There was a long pause and then Laurent quietly said, “I didn’t either.”

My heart twisted. “You thought he knew.” Or hoped he did. If I felt raw after that fight, Laurent would be the equivalent of exposed nerve endings. I flicked my thumbnail against the seam of the seat belt. What I wanted to say wouldn’t be easy for him to hear, but it was important enough that it couldn’t wait. I sorted through the kindest way to broach the topic.

“That was expecting a lot of him, don’t you think?” I said gently. “It’s one thing for Naveen to accept that you trained to take on a second power when most Ohrists couldn’t, but for him to have made the connection that it must have been Banim Shovavim magic? Why didn’t you tell him in the first place?”

“He knows that Banim Shovavim magic kills dybbuks.”

The stubborn set of his chin and defensive tone sent a wave of frustration through me. I pressed my hands flat against my thighs until my irritation had passed enough for me to continue in a calm manner.

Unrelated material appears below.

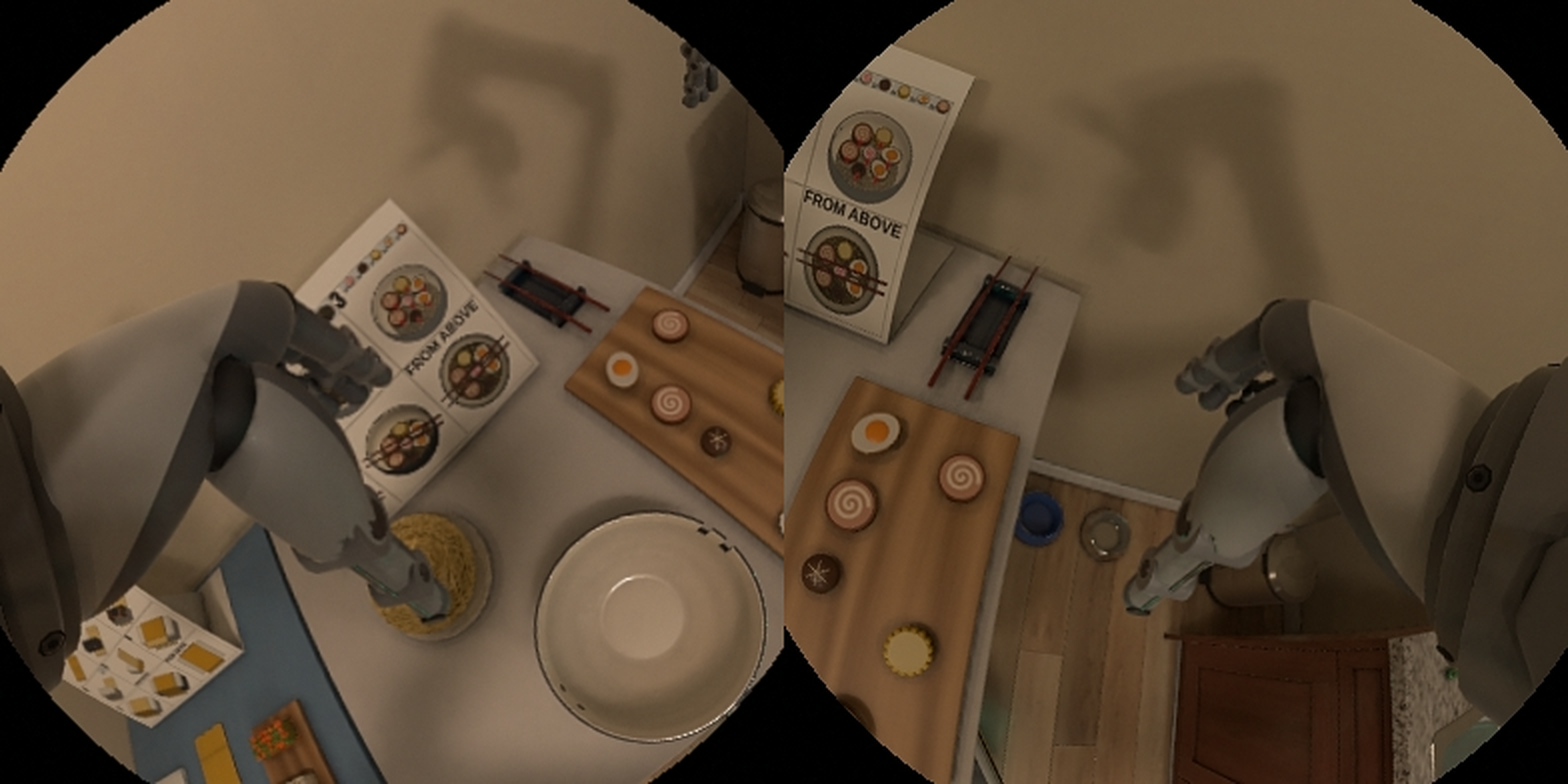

“Laurent, I didn’t even make that leap and I am one. Your training could have involved anything, not to mention that you’re in Ohrist magic wolf form when you kill them.”

“I expected you of all people to understand. Guess not.” He blew through a yellow light, slamming me back against the seat.

How shaky had Laurent’s house of cards become once he’d taken on this other magic and started killing dybbuks? He’d been scared that Naveen’s prejudices extended to him. His friend was one of Laurent’s few pillars of support. How much more damage would losing that relationship do to Laurent?

Hoping my next words didn’t send his emotional state—or this truck, given how erratically he was driving—into a tailspin, I pressed on. “I didn’t tell Eli until it was absolutely necessary.”

“That’s different.” Laurent adjusted the sun visor. “You were hiding from your parents’ murderer.”

“True. For five years. Ten. But twenty? Thirty? Eli was out there possibly going up against dangers he couldn’t fathom. And why? I didn’t want him to see me differently, to think I was monstrous.” Self-awareness wasn’t fun, or easy, but hiding our heads in the sand was pointless.

“I don’t care about other people’s opinions,” Laurent snapped. He’d let his best friend tenderize him, but yeah sure, he didn’t care. “Don’t overcomplicate everything. I assumed Nav knew, but I was wrong. When I realized that today, I told him.” He turned on the radio, cranking up the volume on some boy band song that he would never in a million years voluntarily listen to.

My phone rang, and thinking it was Sadie, I answered, but it was Jude.

Laurent continued driving to Tatiana’s while I spoke to my friend, digging in my purse for a stick of gum.

Jude said that my daughter was coming to stay with her overnight and wanted to know what kind of fight had precipitated this.

My thumb tore through the wrapper, dumping the red cinnamon-scented stick in my lap. Sadie had never avoided me, even when she was in trouble.

I picked up the gum with a clammy hand. She needed space. That was her choice and I had to respect that, even if every second that passed without us reconnecting felt like a wedge driving deeper and deeper into our relationship.

Had I really found the one thing my kid couldn’t handle?